Mayor Fiona Byrne said she had carefully considered the findings of the report on the issue.
“The report identified some options, the cost of which would be impractical to the council and our local residents,” Cr Byrne said.
In March, the council told Government News the decision to support the boycott as a “business decision”.
At the time Cr Byrne said the decision to institute the GBDS in Marrickville was “well within council’s jurisdiction”.
 She claimed as an organisation it makes decisions about who it will or will not do business with as it spends ratepayers’ money to provide community services.
However the Council faced a number of criticisms over the decision.
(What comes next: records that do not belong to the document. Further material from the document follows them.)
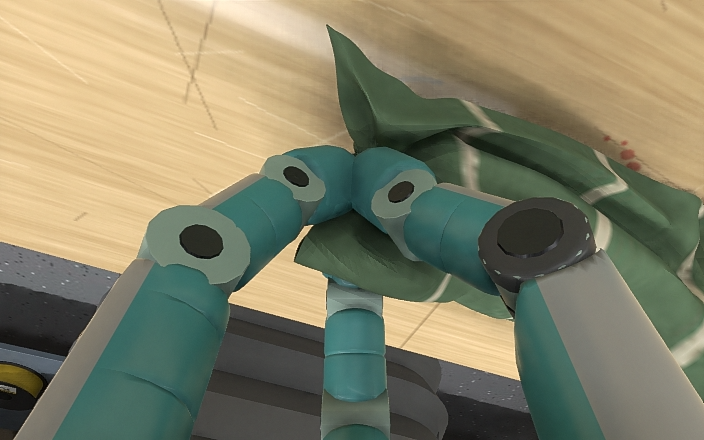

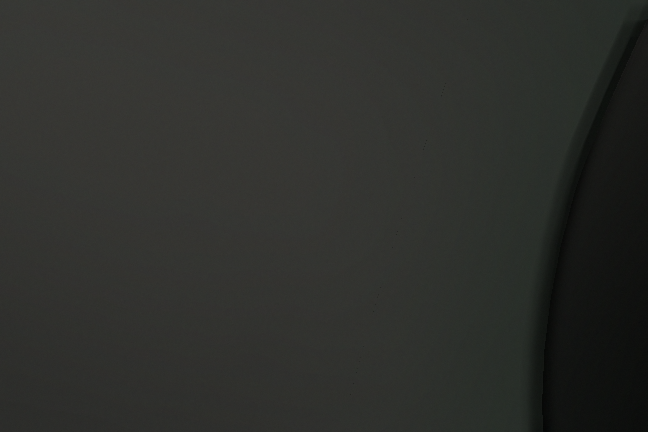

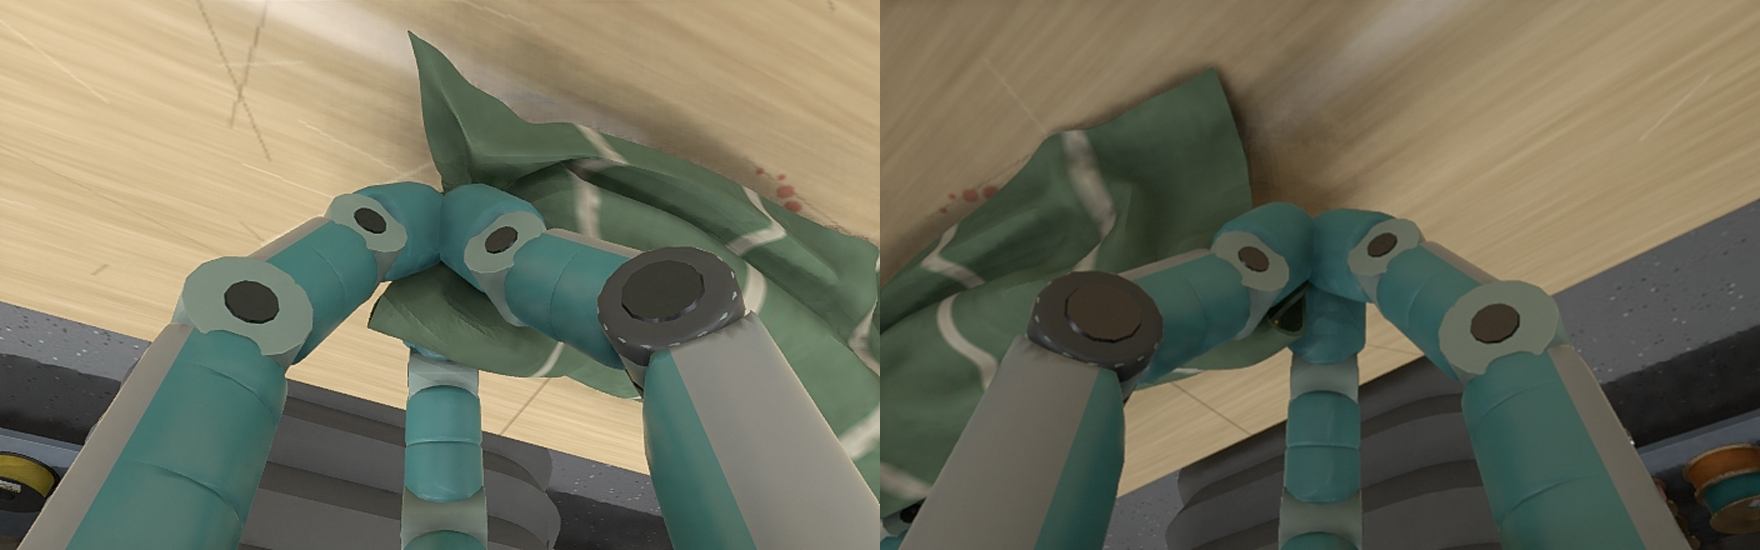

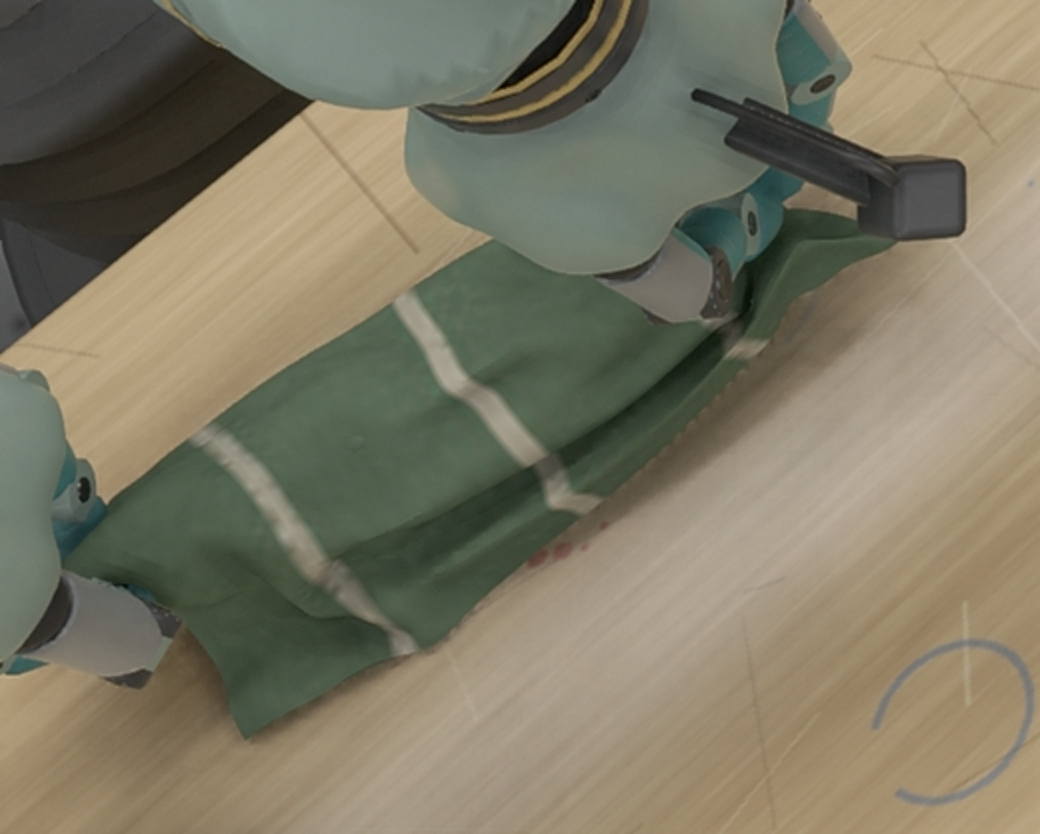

National media outlets reported that a spokesperson for New South Wales Premier, Barry O’Farrell sent Cr Byrne a letter stating if the council didn’t drop the matter he would disband the council.
ALGA president, Genia McCaffrey said councils walk a “fine line” and while they can’t always determine the right path they must do the “right thing” for those that elected them.
“[Councils] are elected and I get tired of people saying we shouldn’t be mixing politics,” she said.
“Of course there’s politics in councils and political parties and people have factions.”
However Cr McCaffrey said what council’s need to focus on is the mistake that Marrickville made by wading into international affairs.
“Foreign policy is the job of the federal government, unless it directly affects the community,” she said.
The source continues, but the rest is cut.